The researchers found a negative correlation between the proportion of synthetic data used and model performance - more synthetic data led to worse results in pre-training language models.
Statistical analysis revealed that synthetic data suffers from "coverage collapse" - it only covers a small portion of the human data distribution and lacks long-tail features.
Synthetic data shows over-concentration of n-gram features compared to human-produced data, making it less diverse and comprehensive.
Traditional data selection methods cannot effectively mitigate the distribution shift between synthetic and human data.
The researchers propose "token-level editing" as a solution, which selectively modifies tokens in human-produced data rather than generating entirely synthetic data.
They provide theoretical proof that token-level editing prevents model collapse by maintaining a finite upper bound on test error.
The method was validated through experiments across three training scenarios: pre-training from scratch, continual pre-training, and supervised fine-tuning.
Results showed consistent improvements in model performance when using token-edited data compared to both pure synthetic data and original human data.
The token editing process uses a prior distribution (pre-trained language model) to identify which tokens to modify based on their conditional probabilities.
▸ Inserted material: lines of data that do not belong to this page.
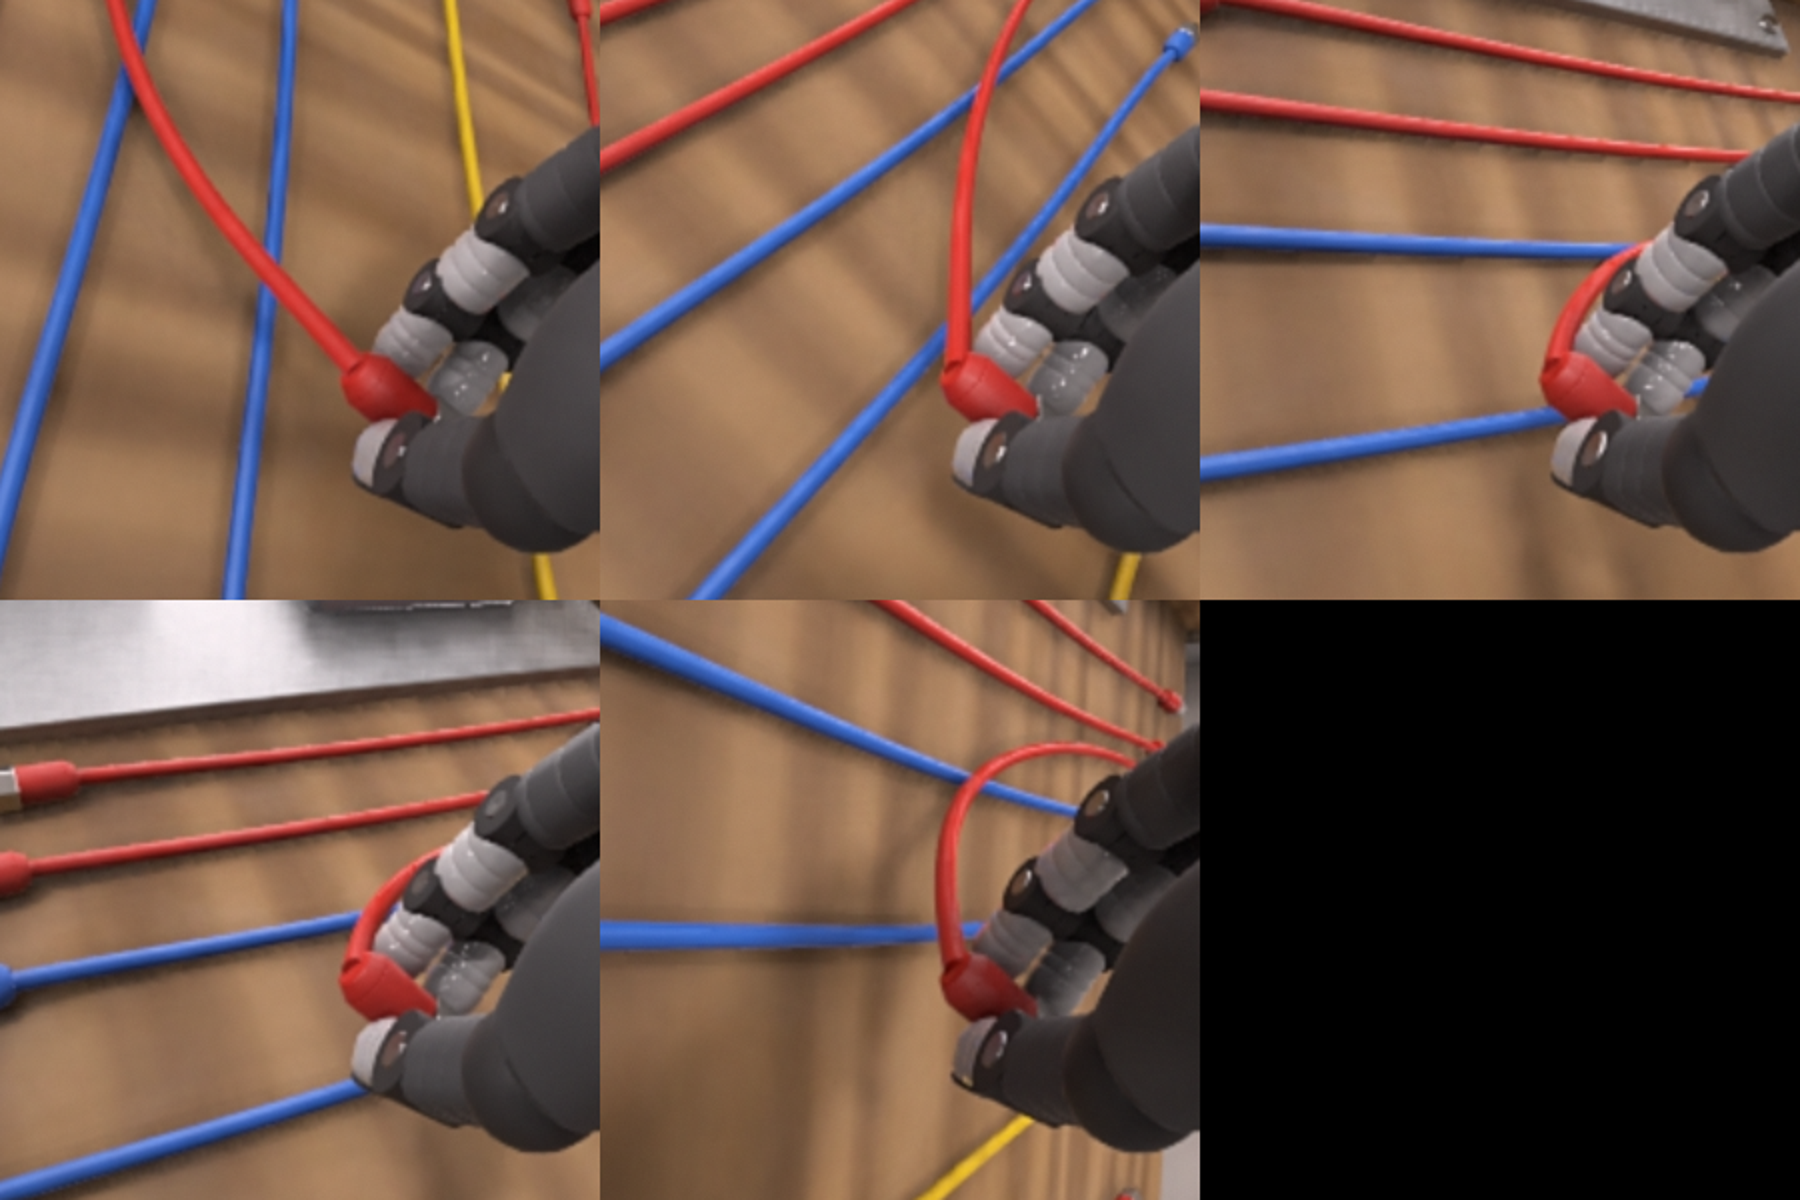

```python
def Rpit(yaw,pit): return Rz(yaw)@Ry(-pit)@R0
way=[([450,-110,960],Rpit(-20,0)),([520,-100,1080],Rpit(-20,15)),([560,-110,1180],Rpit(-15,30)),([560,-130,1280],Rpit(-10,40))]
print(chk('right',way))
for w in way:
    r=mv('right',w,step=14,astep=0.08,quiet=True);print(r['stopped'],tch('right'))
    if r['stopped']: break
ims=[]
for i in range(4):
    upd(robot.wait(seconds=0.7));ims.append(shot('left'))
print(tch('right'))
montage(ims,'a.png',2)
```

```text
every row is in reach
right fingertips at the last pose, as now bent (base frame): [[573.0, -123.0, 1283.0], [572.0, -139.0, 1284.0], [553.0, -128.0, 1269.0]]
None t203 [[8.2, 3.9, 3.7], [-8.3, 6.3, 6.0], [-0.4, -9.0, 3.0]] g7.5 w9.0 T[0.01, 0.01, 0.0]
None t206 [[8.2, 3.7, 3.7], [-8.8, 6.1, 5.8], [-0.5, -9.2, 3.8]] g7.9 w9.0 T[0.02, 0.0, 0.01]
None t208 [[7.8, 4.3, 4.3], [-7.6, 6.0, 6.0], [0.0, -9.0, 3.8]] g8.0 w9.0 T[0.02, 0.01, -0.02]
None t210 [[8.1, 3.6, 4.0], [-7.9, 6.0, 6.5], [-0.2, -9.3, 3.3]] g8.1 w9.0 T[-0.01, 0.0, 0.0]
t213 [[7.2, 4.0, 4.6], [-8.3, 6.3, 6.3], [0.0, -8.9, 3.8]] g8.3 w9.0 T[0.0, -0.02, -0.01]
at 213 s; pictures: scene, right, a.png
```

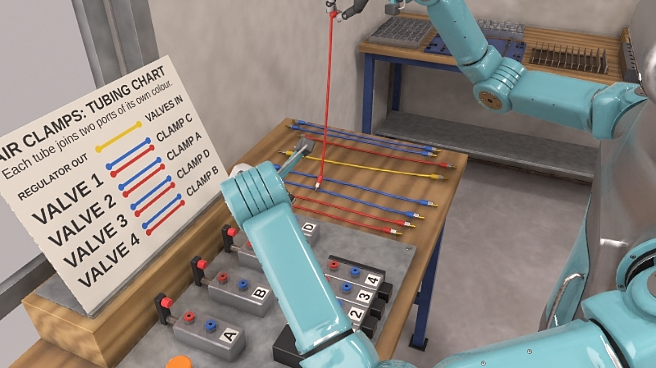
The approach is computationally efficient, requiring only a single forward pass rather than autoregressive generation.
The researchers distinguish between "pure synthetic data" (generated entirely by AI) and "semi-synthetic data" (modified human data), with the latter showing better results.
The work identifies two critical questions for future research: understanding synthetic data's impact on language model training and preventing model collapse.
The findings suggest that maintaining distribution coverage and preserving long-tail features are crucial for successful use of synthetic data in training.
The research demonstrates that synthetic data can be beneficial when properly integrated with human data, but pure synthetic data risks model collapse and performance degradation.
Excellent summary! I’ve reviewed the content, and it effectively conveys our results and key findings with clarity.
Thank you for your attention to detail! We’re open to further questions and discussions.